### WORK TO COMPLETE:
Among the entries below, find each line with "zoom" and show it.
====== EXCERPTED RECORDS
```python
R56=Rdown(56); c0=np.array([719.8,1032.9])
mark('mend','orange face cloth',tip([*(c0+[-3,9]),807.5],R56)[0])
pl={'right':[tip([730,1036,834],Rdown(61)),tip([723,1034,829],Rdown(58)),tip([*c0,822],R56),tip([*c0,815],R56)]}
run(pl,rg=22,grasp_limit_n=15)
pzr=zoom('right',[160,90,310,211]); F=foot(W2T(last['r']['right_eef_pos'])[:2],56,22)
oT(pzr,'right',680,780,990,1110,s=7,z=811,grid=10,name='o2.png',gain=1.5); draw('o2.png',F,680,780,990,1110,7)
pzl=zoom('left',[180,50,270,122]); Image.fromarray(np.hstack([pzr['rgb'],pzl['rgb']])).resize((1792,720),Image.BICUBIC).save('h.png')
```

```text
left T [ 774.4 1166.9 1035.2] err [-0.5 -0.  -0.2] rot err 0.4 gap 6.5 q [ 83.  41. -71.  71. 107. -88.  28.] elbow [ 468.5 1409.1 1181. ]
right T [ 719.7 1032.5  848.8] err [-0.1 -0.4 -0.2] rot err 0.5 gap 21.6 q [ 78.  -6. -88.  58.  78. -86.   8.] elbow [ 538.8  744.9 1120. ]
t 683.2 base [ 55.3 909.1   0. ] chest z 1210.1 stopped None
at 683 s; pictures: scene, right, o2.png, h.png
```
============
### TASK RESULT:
pzr=zoom('right',[160,90,310,211]); F=foot(W2T(last['r']['right_eef_pos'])[:2],56,22)
pzl=zoom('left',[180,50,270,122]); Image.fromarray(np.hstack([pzr['rgb'],pzl['rgb']])).resize((1792,720),Image.BICUBIC).save('h.png')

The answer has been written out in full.